Dorothy lived a full and amazing life, the kind I might dream of living. She was always a force, a viable presence wherever she was. I could go on about her accomplishments, her physical legacy, but I think I would be missing much of what is of the essence here.
Dorothy was a force because of the way she affected the people who where fortunate to love her, know her and to be loved by her. No one could every deny her ferocity, her bark, and her insistence on control, but in essence, she was the embodiment of love.
When I went to sit by her bedside yesterday to say goodbye, there was evidence everywhere of just how much Dorothy is, and was loved. All of her close, local family took turns huddled in her room to speak to her as she drifted away. We stroked her hands and forehead, they were so soft. Even in her advanced eighties, grandma had beautiful skin-- so smooth and nearly unwrinkled. Even while struggling to breathe, lying in bed, she was beautiful. She was always beautiful to me.

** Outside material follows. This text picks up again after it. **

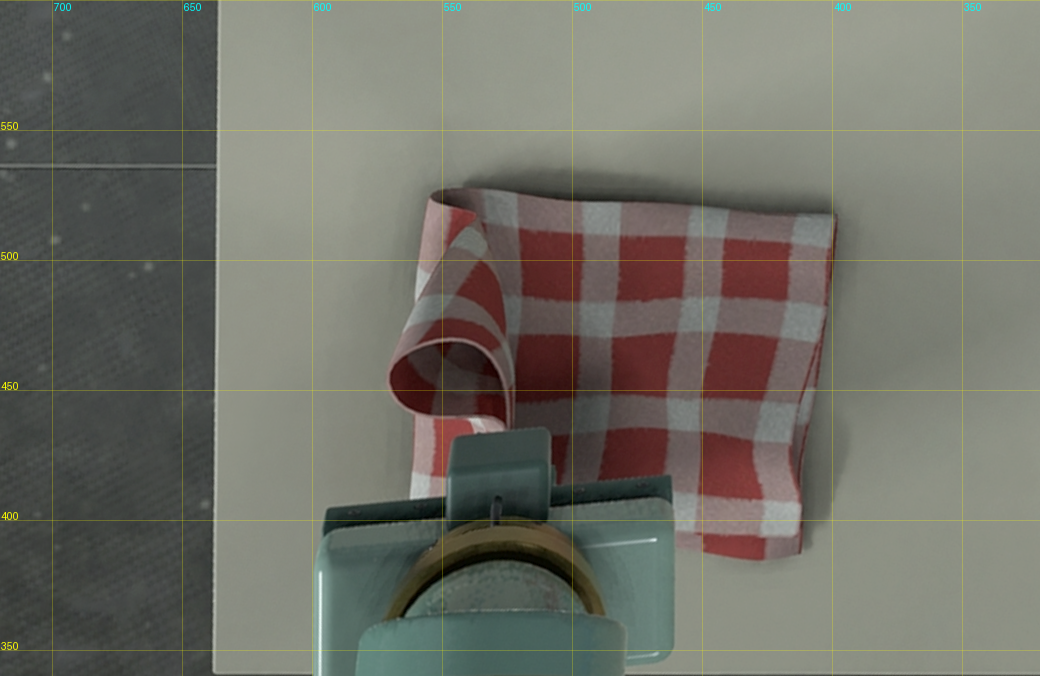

Family and friends called and we held the phone to her ear, even as she slept. We could tell she heard their words because her face and body reacted in the embrace of their loving words. She smiled when my little (ok, younger) brother called. As I looked around at the faces of Dortothy's loved ones, I could only think, "should we all be this lucky to find and know so much love in our lives. Dorothy was love.